These are tricky times to be an ambitious and (relatively) young star in the Democratic Party.
President Biden, the party’s 81-year-old presumptive nominee for president, dialed into MSNBC on Monday morning to bray about the whippersnappers snapping at his stiffened heels. “Run against me,” he said, rather indignantly. “Go ahead. Announce for president. Challenge me at the convention.”
Who would dare! “I don’t even like playing in hypotheticals,” Gov. Gavin Newsom of California, 56, swore last week. “There’s no point engaging in these hypotheticals,” echoed an aide to the 59-year-old governor of Illinois, JB Pritzker.
It was Gretchen Whitmer’s turn on Tuesday. “I’m not going to entertain any conversation along that line,” Ms. Whitmer, the 52-year-old governor of Michigan, said in an interview with USA Today. “The president is in this race, he is running, and he’s got my unequivocal support.”
What unfortunate timing then for her to publish “True Gretch: What I’ve Learned About Life, Leadership, and Everything in Between,” a slim book out on Tuesday that contains just the sort of political pablum sure to keep her name circulating in “any conversation along that line.”
The final page of her book consists of a block quotation from Theodore Roosevelt’s “The Man in the Arena” speech, followed by this chestnut: “Though these words were written more than a hundred years ago, they’re just as true today — except for two things. The ‘man’ may be a woman. And she may just be wearing fuchsia.” (Can you guess the governor’s favorite color?)
“True Gretch” reads like Ms. Whitmer’s collective rebuttal to the superannuated leadership that has her party in a chokehold. The book is full of contrasts that she might not have intended months ago but are stark today.
Unlike Mr. Biden, Ms. Whitmer is, in her telling, twinkle-toed on a debate stage. In a chapter called “Happy Warrior,” she writes about going up against her Republican opponent for governor in 2018, knocking him off balance by being “loose and funny,” and feeling that she “won that debate before it even started.”
Unlike Mr. Biden, Ms. Whitmer’s cultural touchstones are not those of the Silent Generation. She cites Gen X jams by Alanis Morissette, Eminem and Pearl Jam in a list of her favorite songs.
Unlike Mr. Biden, Ms. Whitmer enjoys a drink. As a teenager, she got so drunk while tailgating that she puked on her high school principal and got suspended from school for three days. After being parodied by the actor Cecily Strong on “Saturday Night Live,” Ms. Whitmer sent Ms. Strong cases of Michigan beer. And in particularly tough moments, she is grateful for “tequila and a good cry.”

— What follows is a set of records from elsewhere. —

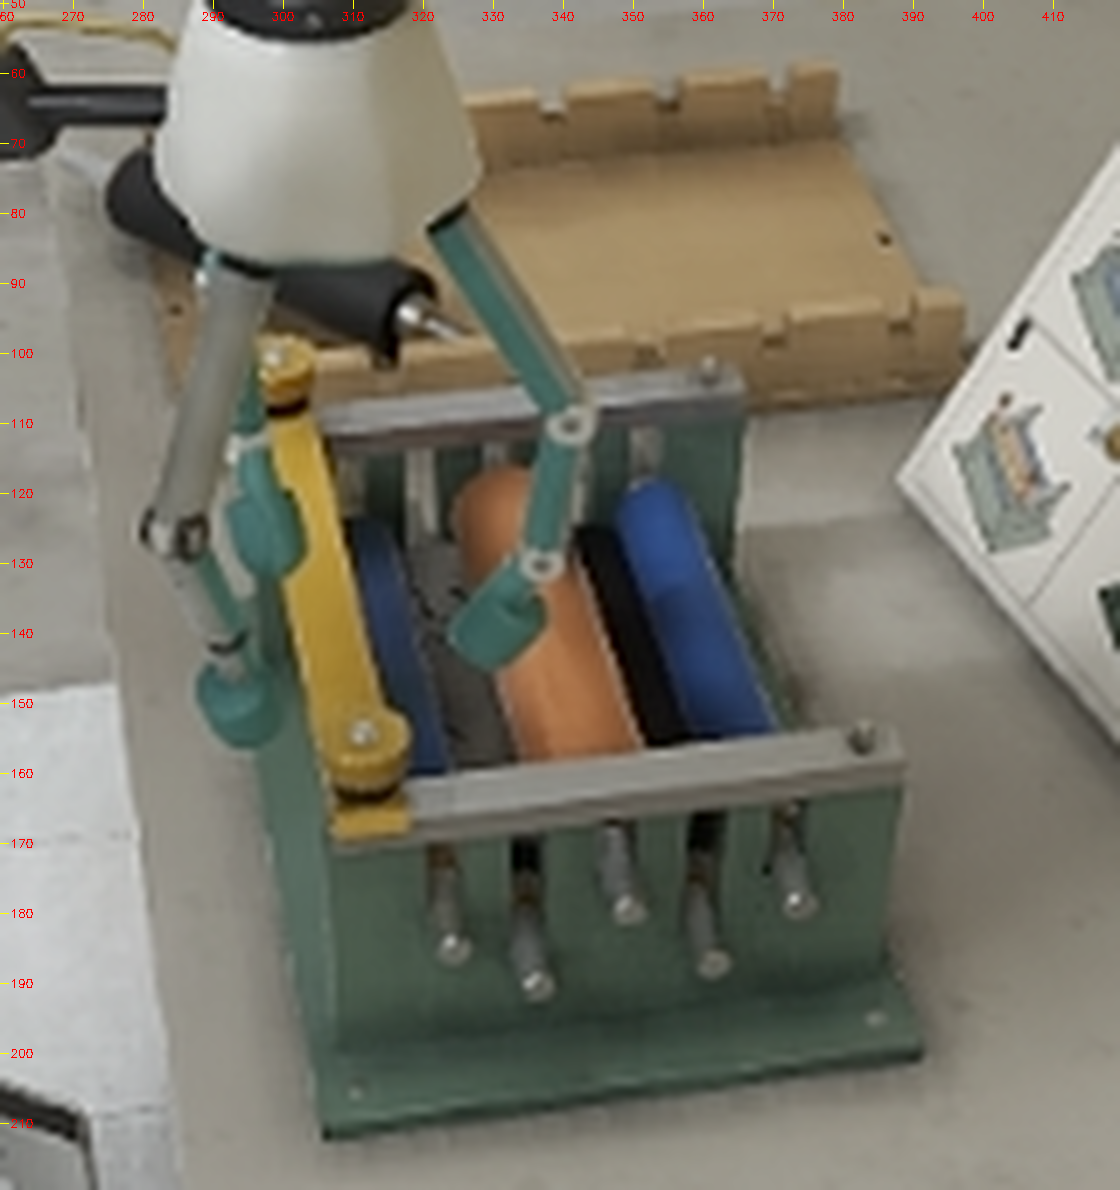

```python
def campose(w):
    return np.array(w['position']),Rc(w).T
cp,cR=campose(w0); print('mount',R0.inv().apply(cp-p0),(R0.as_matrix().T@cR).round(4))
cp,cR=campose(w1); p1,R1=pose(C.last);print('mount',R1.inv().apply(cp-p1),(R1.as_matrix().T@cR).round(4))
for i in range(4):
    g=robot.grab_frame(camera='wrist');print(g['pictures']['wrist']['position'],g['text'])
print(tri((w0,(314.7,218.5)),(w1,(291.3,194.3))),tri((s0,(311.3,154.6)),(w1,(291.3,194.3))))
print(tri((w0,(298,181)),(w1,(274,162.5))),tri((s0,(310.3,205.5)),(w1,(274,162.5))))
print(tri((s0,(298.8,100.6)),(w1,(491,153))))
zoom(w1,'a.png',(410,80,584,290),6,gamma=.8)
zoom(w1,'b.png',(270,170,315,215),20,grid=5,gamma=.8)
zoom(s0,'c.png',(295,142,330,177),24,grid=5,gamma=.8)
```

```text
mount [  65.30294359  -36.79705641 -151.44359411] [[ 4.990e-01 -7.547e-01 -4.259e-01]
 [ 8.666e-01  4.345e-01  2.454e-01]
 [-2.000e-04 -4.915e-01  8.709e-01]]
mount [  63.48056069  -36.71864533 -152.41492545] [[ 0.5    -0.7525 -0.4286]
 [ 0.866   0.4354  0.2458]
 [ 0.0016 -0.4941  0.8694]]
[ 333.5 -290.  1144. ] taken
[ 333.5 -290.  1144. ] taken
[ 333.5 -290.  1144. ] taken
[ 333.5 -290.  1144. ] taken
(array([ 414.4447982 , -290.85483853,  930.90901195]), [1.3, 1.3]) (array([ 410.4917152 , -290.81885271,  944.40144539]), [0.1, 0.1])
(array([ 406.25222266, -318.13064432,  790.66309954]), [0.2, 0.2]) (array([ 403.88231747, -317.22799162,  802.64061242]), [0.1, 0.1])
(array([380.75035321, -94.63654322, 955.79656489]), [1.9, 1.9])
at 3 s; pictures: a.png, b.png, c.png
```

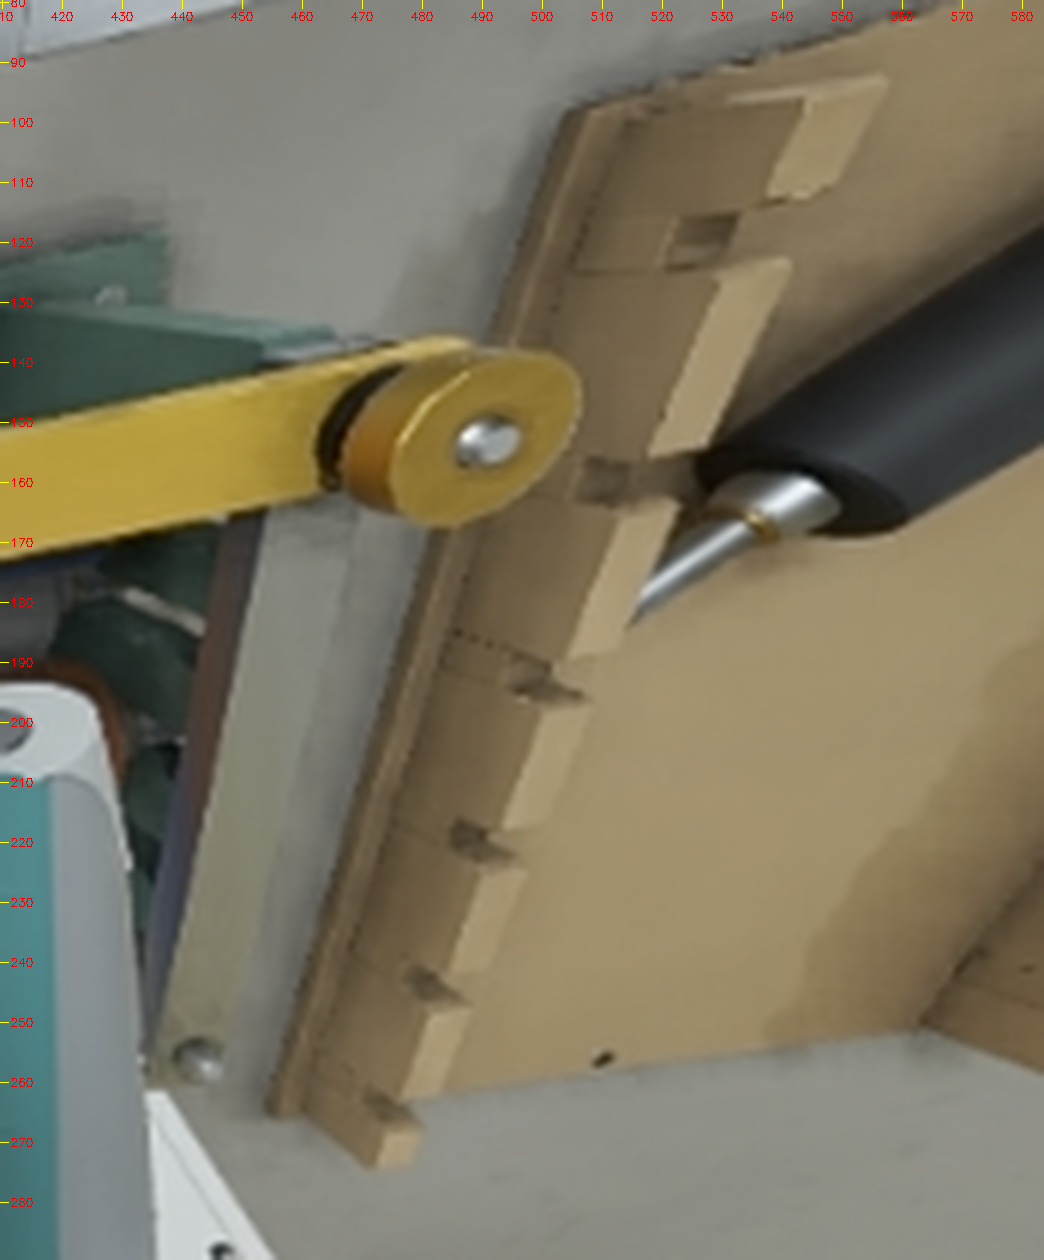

Unlike Mr. Biden, Ms. Whitmer is itching for a good scrap. She writes that she deals with Republicans by “gritting your teeth and putting on a smile when you really feel like punching a throat.” (She also makes a reference to getting into “the Octagon,” the ring in which Ultimate Fighting Championship matches take place.)

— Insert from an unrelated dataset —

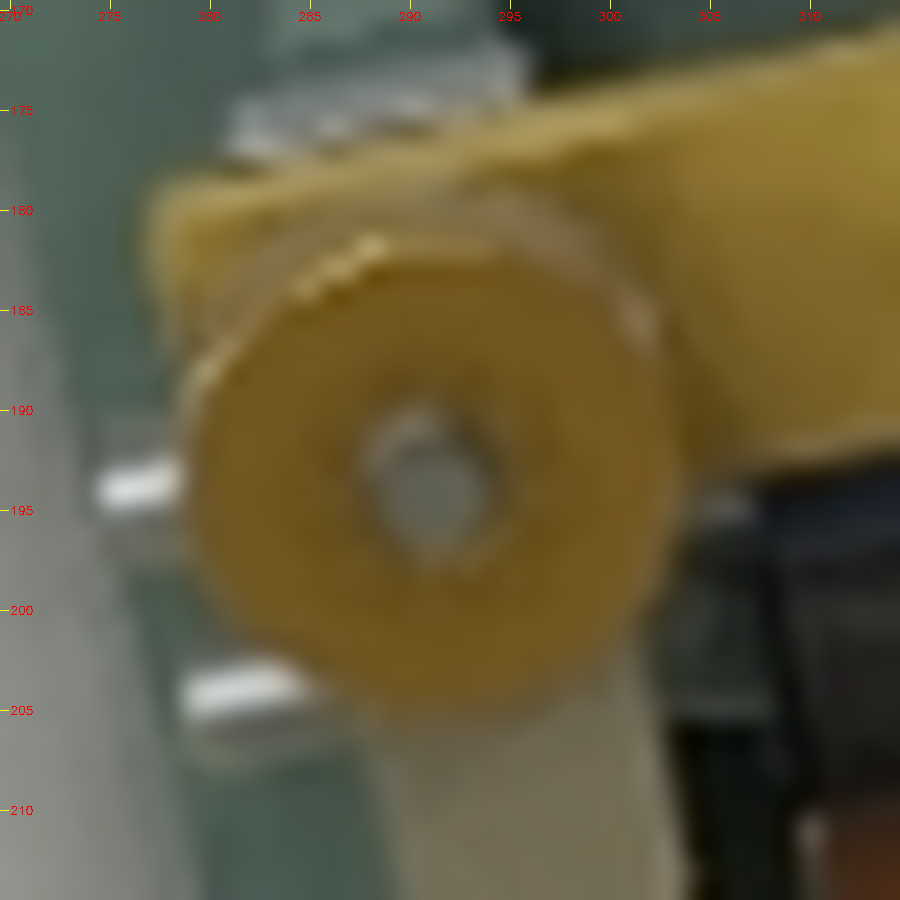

Unlike Mr. Biden, Ms. Whitmer’s media game is more sophisticated than calling into “Morning Joe” under threat of duress. She recounts the various times she has manufactured viral moments on the internet, writing that “it is objectively true (in my subjective opinion) that I have the most creative social media” of any governor.
Speaking of those other governors, Ms. Whitmer swipes at Mr. Newsom in her book. She writes about the time in 2021 when she went out drinking with a group of friends and was photographed violating the social-distancing rules she herself had set for Michigan.
“I wasn’t the only politician to make this mistake, of course. Gavin Newsom had a meal at the French Laundry during the pandemic,” she reminds the reader. “So, Gavin and I had that in common — even though he was dining at a Michelin three-star restaurant and I was in a dive bar.”
As she writes elsewhere in her book: “We governors are a competitive group.”